Gli effetti a lungo termine della diffusione delle Sanguina e C. nivalis restano largamente incerti, sebbene una cosa sia assolutamente chiara: la loro crescita sta aumentando esponenzialmente. Portandole a comparire anche nei luoghi in cui precedentemente la loro presenza risultava essere del tutto ignota.

Il problema dell’alga rossa, indipendentemente da qualsiasi considerazione sul suo ruolo ecologico, deriva dall’effetto che è stata dimostrata avere sull’integrità dei ghiacciai cosiddetti eterni. Con un’incremento della rapidità nei loro processi di progressiva disgregazione, essendosi dimostrata se non necessariamente una conseguenza del mutamento climatico, per lo meno un agente in grado di accelerarne sensibilmente i processi. Benché sia molto difficile considerarla come uno sviluppo evolutivo recente, quando si considera la descrizione offerta da Aristotele già nel suo Τῶν περὶ τὰ ζῷα ἱστοριῶν (Le storie degli animali) scritto nel IV secolo a.C, in cui il grande filosofo associa correttamente la neve rossastra ad un ecosistema di piccoli vermi neri, probabilmente larve di collemboli o pulci alpine (vedi precedente articolo) capaci di nutrirsi di quegli stessi rotiferi ed altri microrganismi che a loro volta pascolano gioiosamente tra le sferule del florido protista tintore.

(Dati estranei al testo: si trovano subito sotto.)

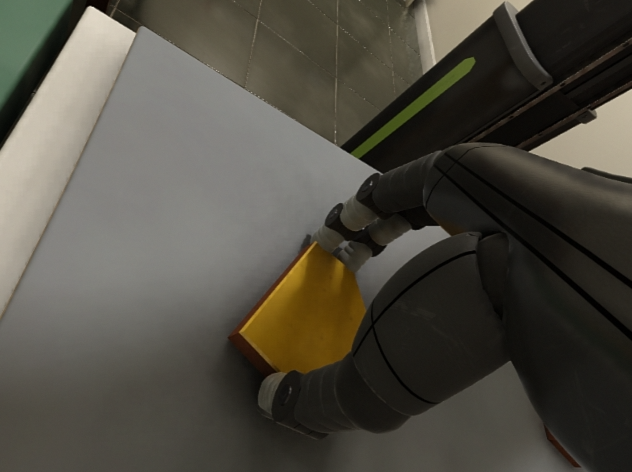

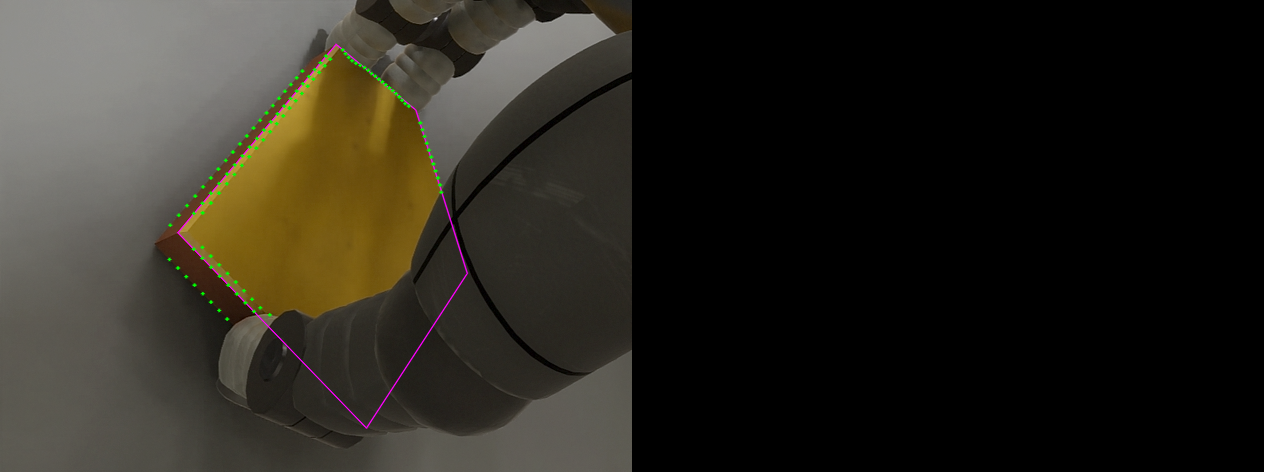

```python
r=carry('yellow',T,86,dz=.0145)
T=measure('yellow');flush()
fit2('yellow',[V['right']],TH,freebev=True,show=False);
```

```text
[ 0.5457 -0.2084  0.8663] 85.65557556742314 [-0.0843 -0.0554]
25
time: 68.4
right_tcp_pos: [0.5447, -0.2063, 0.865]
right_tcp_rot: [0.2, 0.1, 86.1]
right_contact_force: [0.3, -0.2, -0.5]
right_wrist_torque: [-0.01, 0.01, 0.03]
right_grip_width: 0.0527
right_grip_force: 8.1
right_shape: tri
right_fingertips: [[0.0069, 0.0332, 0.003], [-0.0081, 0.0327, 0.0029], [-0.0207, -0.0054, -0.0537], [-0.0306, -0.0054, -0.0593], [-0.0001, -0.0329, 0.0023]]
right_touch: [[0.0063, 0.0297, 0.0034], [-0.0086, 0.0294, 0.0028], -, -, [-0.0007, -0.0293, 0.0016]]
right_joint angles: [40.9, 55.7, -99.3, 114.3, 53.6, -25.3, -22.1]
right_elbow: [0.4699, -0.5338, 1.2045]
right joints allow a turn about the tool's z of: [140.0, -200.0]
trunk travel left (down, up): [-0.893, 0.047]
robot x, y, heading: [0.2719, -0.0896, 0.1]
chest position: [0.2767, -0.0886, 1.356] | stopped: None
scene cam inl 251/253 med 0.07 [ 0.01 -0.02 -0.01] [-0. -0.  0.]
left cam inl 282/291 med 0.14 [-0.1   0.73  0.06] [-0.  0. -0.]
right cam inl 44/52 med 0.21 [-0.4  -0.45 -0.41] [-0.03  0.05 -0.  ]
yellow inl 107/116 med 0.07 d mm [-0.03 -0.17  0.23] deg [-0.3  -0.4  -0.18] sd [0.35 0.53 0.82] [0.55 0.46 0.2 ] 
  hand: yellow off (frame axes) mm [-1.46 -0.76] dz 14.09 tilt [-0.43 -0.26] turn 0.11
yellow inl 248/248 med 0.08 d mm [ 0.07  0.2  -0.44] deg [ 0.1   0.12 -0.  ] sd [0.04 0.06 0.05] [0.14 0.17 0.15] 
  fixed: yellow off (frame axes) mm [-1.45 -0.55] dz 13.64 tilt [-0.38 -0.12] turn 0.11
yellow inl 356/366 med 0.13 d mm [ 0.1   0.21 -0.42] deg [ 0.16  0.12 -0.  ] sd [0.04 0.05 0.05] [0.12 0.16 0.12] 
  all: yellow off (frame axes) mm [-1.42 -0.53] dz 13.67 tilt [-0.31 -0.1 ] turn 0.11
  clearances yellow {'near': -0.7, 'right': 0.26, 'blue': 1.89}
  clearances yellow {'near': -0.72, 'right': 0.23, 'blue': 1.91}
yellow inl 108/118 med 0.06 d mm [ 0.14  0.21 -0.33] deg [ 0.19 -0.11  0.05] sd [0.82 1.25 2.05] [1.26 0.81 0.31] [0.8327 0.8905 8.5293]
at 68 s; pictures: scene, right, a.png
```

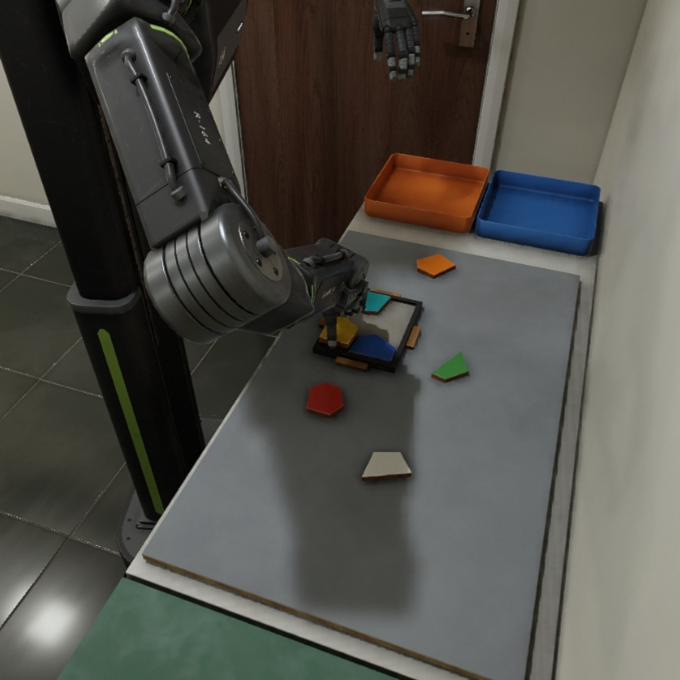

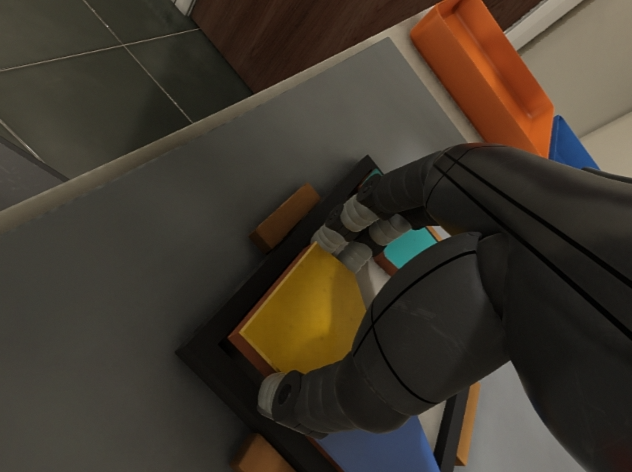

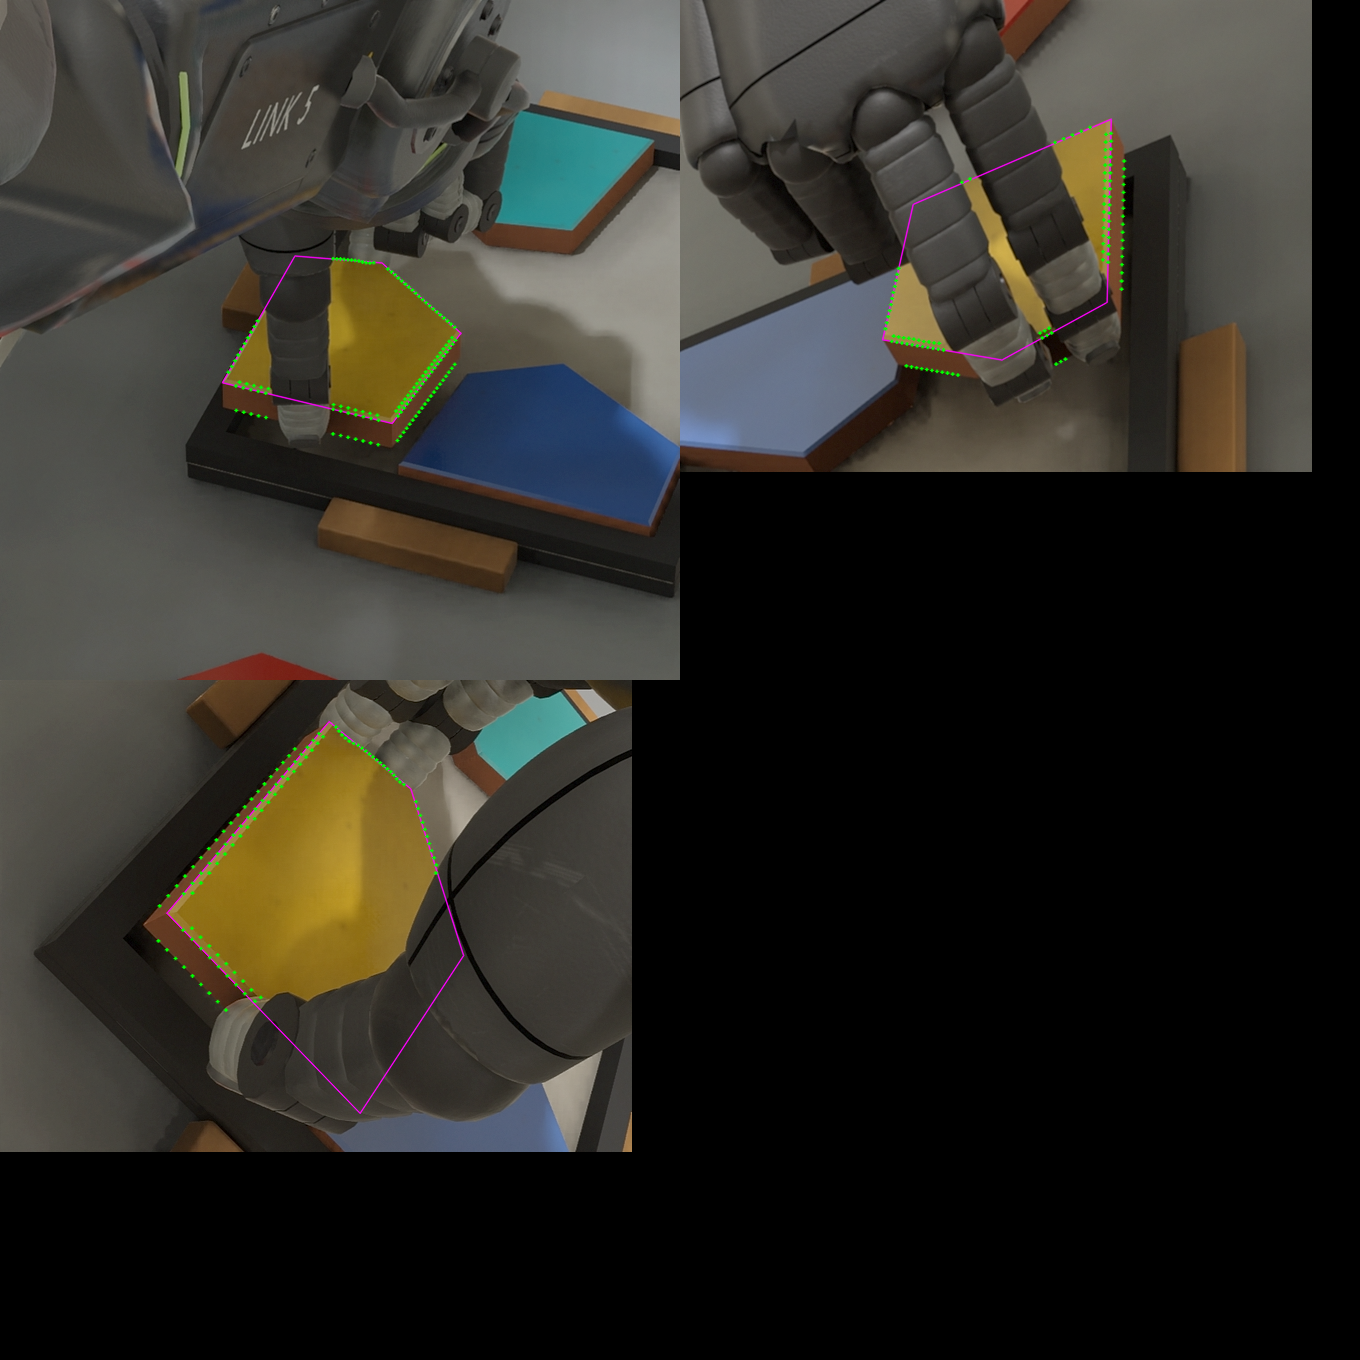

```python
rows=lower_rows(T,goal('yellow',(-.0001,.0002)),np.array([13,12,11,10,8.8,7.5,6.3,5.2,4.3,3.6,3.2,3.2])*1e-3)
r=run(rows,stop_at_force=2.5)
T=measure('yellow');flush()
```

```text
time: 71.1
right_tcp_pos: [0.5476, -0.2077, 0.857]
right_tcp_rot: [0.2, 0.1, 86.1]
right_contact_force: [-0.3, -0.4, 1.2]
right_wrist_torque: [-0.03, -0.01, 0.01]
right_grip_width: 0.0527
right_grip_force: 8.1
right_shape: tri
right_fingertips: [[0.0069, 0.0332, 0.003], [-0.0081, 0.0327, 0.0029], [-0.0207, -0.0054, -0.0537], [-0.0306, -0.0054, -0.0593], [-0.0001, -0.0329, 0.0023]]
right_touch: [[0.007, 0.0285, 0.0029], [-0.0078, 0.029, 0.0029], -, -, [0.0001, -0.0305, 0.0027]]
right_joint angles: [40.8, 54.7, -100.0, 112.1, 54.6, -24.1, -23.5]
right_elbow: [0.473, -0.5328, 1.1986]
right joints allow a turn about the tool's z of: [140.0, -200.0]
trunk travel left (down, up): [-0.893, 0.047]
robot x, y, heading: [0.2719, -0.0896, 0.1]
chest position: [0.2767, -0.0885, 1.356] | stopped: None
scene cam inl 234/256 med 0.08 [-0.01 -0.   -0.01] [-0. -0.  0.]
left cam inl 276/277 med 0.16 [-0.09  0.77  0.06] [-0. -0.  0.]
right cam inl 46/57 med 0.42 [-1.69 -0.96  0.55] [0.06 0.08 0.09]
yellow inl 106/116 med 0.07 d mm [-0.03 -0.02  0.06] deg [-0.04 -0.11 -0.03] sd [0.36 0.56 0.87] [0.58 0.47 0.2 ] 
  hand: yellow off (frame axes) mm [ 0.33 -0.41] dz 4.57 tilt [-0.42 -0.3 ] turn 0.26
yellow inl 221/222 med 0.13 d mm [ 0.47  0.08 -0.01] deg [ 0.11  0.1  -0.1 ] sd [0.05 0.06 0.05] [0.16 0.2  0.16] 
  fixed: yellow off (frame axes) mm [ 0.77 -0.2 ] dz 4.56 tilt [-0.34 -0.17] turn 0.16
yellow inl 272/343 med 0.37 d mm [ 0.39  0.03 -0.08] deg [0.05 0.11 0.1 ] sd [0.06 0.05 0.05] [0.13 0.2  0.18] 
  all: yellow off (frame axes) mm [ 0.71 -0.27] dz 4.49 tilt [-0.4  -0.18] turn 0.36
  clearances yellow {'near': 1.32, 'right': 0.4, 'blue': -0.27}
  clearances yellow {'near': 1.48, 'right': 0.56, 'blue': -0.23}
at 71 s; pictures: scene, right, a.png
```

Poiché non c’è negazione in tutto ciò che prospera ed attivamente persegue, l’universale desiderio di riuscire a propagare il proprio imperturbabile stile di vita. Ma taluni processi, spesse volte, possiedono conseguenze assai difficili da prevedere. E non tutte sono favorevoli, o prive di conseguenze, per la metrica antropocentrica del nostro transitorio periodo d’esistenza in Terra.